Declaring that the apex court can dispense with the waiting period where the couples have already moved the family courts for divorce, the bench said that the Supreme Court can invoke its powers under Article 142 “to dissolve marriage on settlement by passing a decree of divorce by mutual consent, as well as quash and set aside other proceedings, including criminal proceedings”. It pointed out that the time gap is meant to enable the parties to mull over their decision to separate and not to stretch the already disintegrated marriage.

While the Supreme Court can dissolve a marriage even in cases where one of the spouses is not agreeable to divorce, the Constitution bench clarified that a party cannot approach a high court or the Supreme Court directly for divorce and that he or she must approach the family courts first.

In its judgment, the Constitution bench also indicated certain factors to guide the top court where the marriage can be said to be broken down without any chances of reconciliation. These included the period a couple stayed together and the subsequent period of separation; nature of allegations made by them against each other and their family members; orders passed in the legal proceedings from time to time and attempts made at reconciliation.

In June 2016, a two-judge bench referred to the larger bench of five judges the matter regarding the court’s exercise of powers under Article 142 to grant a divorce without sending the parties to a family court. Citing conflicting views taken by different benches of the top court, it also sought clarity on the broad parameters for the exercise of powers under Article 142 to dissolve a marriage between the consenting parties. The smaller bench had in 2016 appointed senior advocates Indira Jaising, Dushyant Dave, V Giri, and Meenakshi Arora as amici curiae to assist the Constitution bench. The Law Commission of India, in its reports in 1978 and 2009, had recommended adding irretrievable breakdown as an additional ground of divorce.

While settling the point of law on Monday, the five-judge bench highlighted the need of the constitutional court to move away from “fault theory” and “accusatorial principle of divorce” under Section 13 (1) of HMA, which prescribes divorce on grounds where one of the spouses can be held guilty of certain misdeeds such as cruelty, adultery or desertion. Section 13B provides for divorce through mutual consent, but both the provisions require the parties to wait for a period between 6 and 18 months.

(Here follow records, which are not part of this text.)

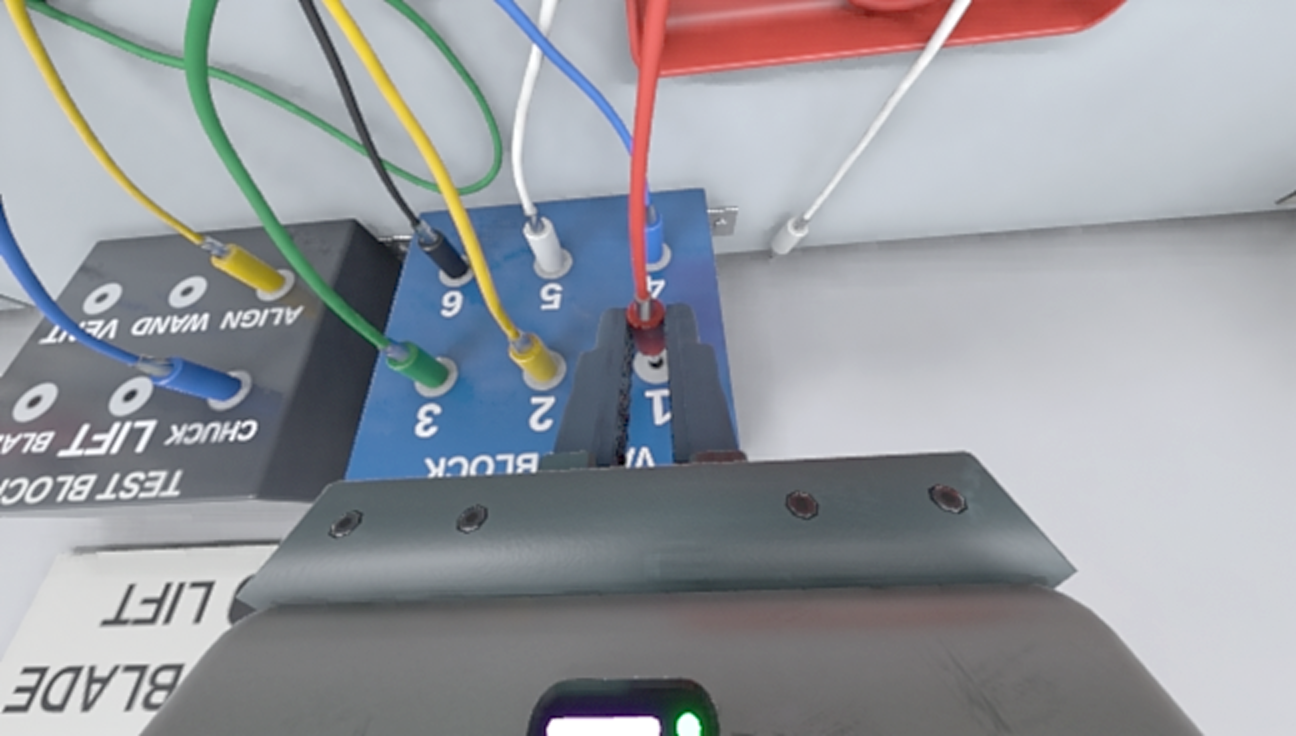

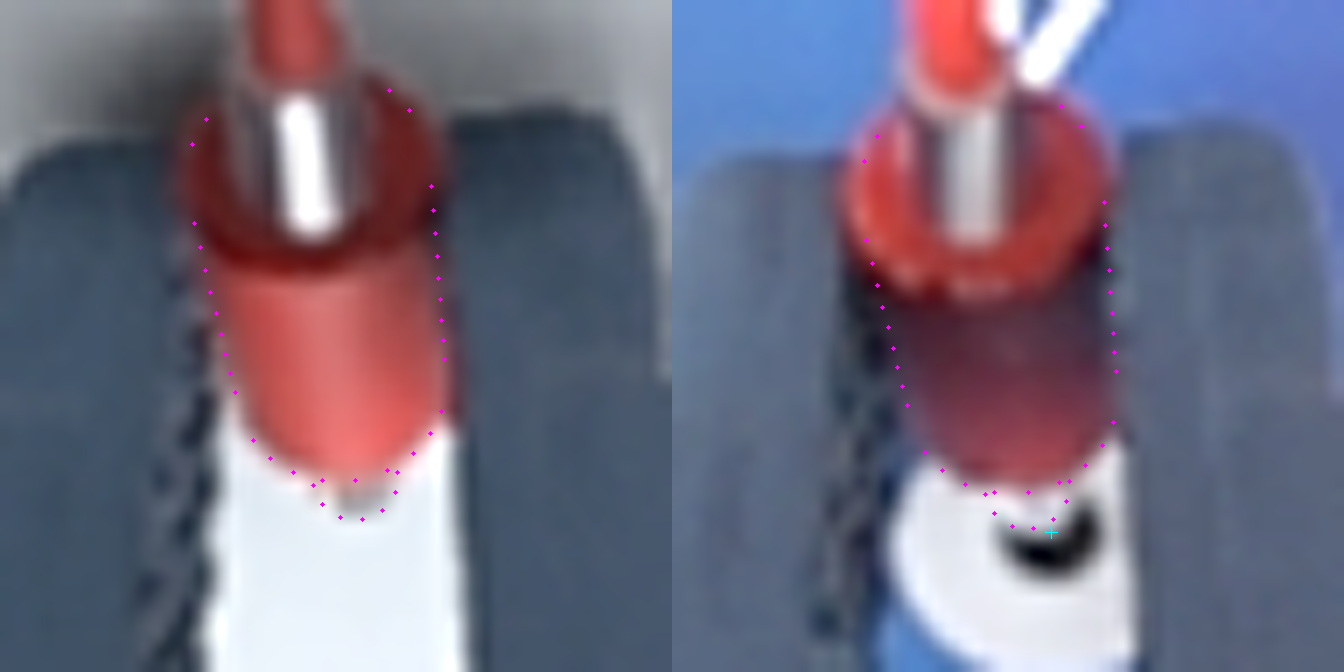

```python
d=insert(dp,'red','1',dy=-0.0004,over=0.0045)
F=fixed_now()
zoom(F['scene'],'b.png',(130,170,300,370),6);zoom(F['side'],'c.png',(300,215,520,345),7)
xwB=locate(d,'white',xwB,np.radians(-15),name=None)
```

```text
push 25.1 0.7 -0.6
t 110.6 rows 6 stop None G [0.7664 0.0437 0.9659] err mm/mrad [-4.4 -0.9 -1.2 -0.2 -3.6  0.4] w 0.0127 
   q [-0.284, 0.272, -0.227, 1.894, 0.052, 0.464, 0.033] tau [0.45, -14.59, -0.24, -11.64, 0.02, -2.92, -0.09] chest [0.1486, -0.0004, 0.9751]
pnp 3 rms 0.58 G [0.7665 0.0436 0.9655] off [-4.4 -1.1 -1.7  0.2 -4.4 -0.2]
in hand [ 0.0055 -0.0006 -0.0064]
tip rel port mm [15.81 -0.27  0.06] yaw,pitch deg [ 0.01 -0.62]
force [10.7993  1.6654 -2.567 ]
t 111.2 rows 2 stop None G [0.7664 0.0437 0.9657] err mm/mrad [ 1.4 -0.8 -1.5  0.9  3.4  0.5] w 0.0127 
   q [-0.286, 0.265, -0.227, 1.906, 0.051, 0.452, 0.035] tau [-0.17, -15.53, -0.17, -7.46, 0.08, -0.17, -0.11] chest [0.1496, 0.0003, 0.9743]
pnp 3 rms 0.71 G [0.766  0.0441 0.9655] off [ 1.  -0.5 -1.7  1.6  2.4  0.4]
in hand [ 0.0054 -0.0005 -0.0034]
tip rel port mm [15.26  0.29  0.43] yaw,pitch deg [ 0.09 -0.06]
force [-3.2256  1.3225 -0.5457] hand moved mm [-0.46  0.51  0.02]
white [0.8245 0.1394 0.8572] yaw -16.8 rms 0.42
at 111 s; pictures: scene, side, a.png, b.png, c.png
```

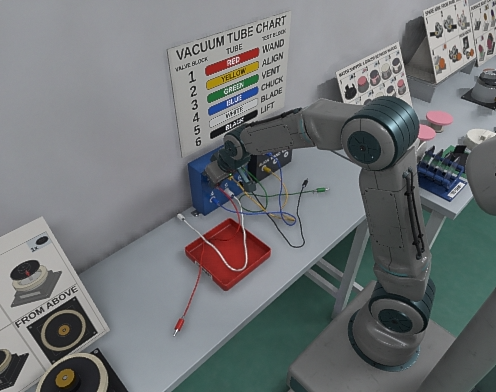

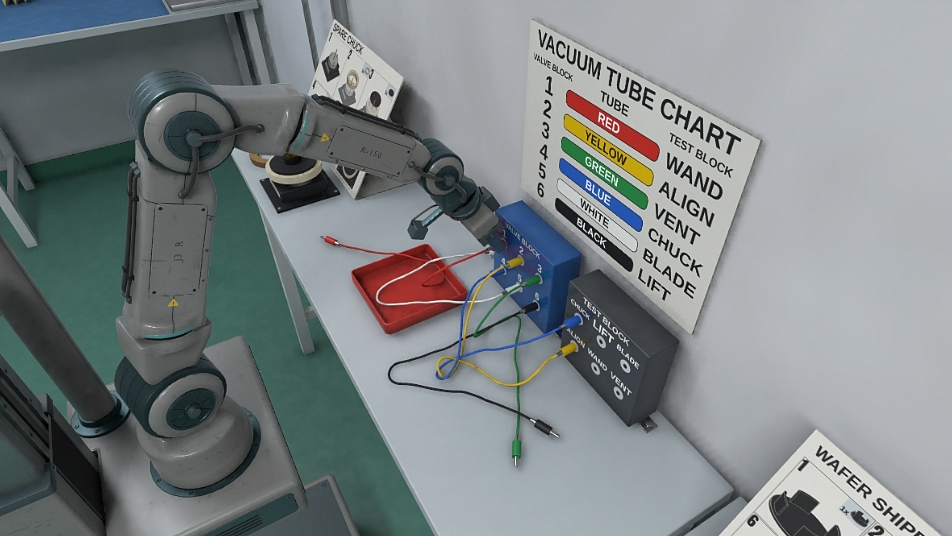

Even two perfectly gentle and pleasant individuals having incompatible and clashing personalities can have a miserable and morose married life, said the court, adding that a fault theory that requires apportionment of guilt and blame makes it worse in such cases where the marriage is irretrievably broken down and “dead”.

“These rules of procedure must give way to ‘complete justice’ in a ‘cause or matter’. Fault theory can be diluted by this court to do ‘complete justice’ in a particular case, without breaching the self-imposed restraint applicable when this court exercises power under Article 142(1) of the Constitution of India,” said the bench, underlining the Supreme Court’s powers do ‘complete justice’ is not fettered by the doctrine of fault and blame, applicable to petitions for divorce under Section 13(1) of HMA.

Therefore, once every effort has been made to salvage the marriage and there remains no possibility of reunion and cohabitation, the bench said, it would be in the best interest of all to give legality in the form of formal divorce to a dead marriage.

Last week, a two-judge bench in a separate judgment said that though irretrievable breakdown of marriage is not a ground for divorce, it can be construed as “cruelty” and be legally recognised as a valid ground of divorce under HMA.

“A marriage which has broken down irretrievably, in our opinion, spells cruelty to both the parties, as in such a relationship each party is treating the other with cruelty. It is, therefore, a ground for dissolution of marriage under Section 13 (1) (ia) of the Act,” said the bench of justices Sudhanshu Dhulia and JB Pardiwala said in their judgment on Wednesday last.